Reduced Contamination by the Fusarium Mycotoxin Zearalenone in Maize Kernels through Genetic Modification with a Detoxification Gene

Tomoko Igawa, Naoko Takahashi-Ando, Noriyuki Ochiai, Shuichi Ohsato, Tsutomu Shimizu, Toshiaki Kudo, Isamu Yamaguchi, and Makoto Kimura*

Plant & Microbial Metabolic Engineering Research Unit and Laboratory for Remediation Research, Discovery Research Institute (DRI) and Plant Science Center (PSC1), RIKEN, 2-1 Hirosawa, Wako, Saitama 351-0198, Japan, Environmental Molecular Biology Laboratory, Discovery Research Institute (DRI), RIKEN, 2-1 Hirosawa, Wako, Saitama 351-0198, Japan, and Life Science Research Institute, Kumiai Chemical Industry Co., Ltd., Tamari 276, Kakegawa, Shizuoka 436-0011, Japan

* To whom correspondence should be addressed.
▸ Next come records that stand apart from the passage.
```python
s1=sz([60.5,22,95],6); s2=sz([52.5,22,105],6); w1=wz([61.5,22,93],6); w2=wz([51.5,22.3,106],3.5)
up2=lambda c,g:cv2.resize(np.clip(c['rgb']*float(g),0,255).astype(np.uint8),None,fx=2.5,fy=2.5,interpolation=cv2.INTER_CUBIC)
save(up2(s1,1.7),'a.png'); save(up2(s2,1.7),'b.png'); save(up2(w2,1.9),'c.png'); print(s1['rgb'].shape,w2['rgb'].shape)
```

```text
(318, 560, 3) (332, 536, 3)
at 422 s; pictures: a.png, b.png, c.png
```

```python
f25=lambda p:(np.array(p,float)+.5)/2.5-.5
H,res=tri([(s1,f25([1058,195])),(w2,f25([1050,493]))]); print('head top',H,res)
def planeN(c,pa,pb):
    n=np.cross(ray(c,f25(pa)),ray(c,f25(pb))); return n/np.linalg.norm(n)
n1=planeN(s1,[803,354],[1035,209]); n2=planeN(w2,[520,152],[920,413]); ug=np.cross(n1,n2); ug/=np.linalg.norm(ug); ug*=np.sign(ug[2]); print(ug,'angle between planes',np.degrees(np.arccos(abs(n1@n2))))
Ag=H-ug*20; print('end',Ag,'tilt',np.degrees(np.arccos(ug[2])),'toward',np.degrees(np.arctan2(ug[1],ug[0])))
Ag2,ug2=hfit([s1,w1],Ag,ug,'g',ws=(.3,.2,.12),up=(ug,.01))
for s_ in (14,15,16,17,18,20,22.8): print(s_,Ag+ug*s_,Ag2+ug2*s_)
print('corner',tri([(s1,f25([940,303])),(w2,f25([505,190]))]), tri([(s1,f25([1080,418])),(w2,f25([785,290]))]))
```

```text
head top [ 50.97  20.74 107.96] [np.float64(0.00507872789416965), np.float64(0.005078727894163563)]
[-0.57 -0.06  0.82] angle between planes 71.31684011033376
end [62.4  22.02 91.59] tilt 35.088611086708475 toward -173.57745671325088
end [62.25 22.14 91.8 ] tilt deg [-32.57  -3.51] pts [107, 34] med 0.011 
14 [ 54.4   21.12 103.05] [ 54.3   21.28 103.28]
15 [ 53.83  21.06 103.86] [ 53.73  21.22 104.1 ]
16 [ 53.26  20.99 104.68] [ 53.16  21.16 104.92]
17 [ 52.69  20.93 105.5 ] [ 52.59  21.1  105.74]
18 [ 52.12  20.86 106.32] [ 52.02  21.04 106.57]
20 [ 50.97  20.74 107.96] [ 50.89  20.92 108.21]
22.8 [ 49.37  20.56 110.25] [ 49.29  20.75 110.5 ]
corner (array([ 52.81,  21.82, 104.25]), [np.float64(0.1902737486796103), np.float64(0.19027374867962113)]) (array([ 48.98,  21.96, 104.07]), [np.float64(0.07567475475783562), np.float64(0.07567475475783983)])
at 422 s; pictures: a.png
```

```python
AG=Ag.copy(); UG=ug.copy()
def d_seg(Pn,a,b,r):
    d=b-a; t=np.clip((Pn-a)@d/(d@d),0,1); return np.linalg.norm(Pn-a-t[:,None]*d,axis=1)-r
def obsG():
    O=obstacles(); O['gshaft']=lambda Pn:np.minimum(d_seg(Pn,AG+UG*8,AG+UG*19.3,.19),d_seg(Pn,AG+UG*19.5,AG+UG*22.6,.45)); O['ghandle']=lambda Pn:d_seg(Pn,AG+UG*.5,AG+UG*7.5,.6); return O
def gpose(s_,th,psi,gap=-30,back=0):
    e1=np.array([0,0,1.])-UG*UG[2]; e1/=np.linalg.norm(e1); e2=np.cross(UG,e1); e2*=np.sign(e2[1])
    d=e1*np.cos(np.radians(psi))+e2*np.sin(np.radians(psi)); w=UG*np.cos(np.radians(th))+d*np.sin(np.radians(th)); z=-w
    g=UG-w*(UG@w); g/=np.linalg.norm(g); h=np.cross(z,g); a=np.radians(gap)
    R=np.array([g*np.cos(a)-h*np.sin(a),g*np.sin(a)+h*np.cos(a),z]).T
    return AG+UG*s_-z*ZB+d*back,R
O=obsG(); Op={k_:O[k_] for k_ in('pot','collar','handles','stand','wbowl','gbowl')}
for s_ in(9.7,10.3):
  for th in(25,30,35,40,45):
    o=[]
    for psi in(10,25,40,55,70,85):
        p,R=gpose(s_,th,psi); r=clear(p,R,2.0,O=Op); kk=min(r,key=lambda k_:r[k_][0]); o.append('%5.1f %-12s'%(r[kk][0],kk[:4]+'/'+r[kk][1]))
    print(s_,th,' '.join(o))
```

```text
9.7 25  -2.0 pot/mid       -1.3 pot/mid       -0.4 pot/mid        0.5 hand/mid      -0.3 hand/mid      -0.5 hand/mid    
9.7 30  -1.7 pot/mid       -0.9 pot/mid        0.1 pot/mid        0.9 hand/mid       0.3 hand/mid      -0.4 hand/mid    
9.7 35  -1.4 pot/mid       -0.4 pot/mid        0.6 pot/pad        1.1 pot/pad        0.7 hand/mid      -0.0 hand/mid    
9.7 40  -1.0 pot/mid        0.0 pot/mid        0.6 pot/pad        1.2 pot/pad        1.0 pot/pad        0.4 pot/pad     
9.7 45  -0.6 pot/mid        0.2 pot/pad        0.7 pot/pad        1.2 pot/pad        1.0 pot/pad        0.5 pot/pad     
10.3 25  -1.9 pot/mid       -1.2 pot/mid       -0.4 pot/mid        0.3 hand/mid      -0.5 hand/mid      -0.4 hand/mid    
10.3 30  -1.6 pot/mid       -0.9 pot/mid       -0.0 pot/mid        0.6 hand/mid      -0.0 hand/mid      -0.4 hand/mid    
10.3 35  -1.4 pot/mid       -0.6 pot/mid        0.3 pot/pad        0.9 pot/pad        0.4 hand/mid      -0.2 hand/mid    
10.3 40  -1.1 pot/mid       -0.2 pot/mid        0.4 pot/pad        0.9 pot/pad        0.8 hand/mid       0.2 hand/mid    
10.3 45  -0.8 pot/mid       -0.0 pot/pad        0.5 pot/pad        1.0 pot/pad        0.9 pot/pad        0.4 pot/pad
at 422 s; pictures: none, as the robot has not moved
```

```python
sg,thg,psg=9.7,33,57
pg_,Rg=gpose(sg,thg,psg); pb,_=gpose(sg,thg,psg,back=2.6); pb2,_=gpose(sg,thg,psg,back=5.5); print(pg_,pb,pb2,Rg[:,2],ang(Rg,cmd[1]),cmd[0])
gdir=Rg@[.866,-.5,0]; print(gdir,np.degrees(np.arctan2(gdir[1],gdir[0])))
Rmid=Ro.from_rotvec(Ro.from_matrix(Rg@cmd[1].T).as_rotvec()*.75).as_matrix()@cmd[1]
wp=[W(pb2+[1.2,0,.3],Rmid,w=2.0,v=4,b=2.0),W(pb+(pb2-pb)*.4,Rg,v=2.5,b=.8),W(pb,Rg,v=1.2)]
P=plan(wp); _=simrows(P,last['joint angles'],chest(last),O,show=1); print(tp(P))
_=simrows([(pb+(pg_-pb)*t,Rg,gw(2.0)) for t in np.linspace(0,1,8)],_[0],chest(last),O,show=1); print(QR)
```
Email: mkimura{at}riken.jp.


   Abstract

Maize is subject to ear rot caused by toxigenic Aspergillus and Fusarium species, resulting in contamination with aflatoxins, fumonisins, trichothecenes, and zearalenone (ZEN). The latter two mycotoxins are produced by the cereal pathogen Fusarium graminearum. A transgenic detoxification system for the elimination of ZEN was previously developed using a egfp::zhd101 gene (gfzhd101), encoding an enhanced green fluorescent protein fused to a ZEN-degrading enzyme. In this study, we produced a transgenic maize line expressing an intact copy of gfzhd101 and examined the feasibility of transgene-mediated detoxification in the kernels. ZEN-degrading activity has been detected in transgenic kernels during seed maturation (for a period of 6 weeks after pollination). The level of detoxification activity was unaltered after an additional storage period of 16 weeks at 6 oC. When the seeds were artificially contaminated by immersing in the ZEN solution for 48 h at 28 oC, the total amount of the mycotoxin in the transgenic seeds was uniformly reduced to less than one tenth of that in the wild type. The ZEN in the transgenic maize kernels was also efficiently decontaminated under conditions with lower water activity (aw) and temperature; e.g., 16.9 µg of ZEN was removed per gram of seed within 48 h at aw = 0.90 at 20 oC. F. graminearum infection assays demonstrated an absence of ZEN in the transgenic maize seeds while the wild-type accumulated the mycotoxin in the kernels under the same conditions. Transgene-mediated detoxification may offer a simple solution to the problems of mycotoxin contamination in maize.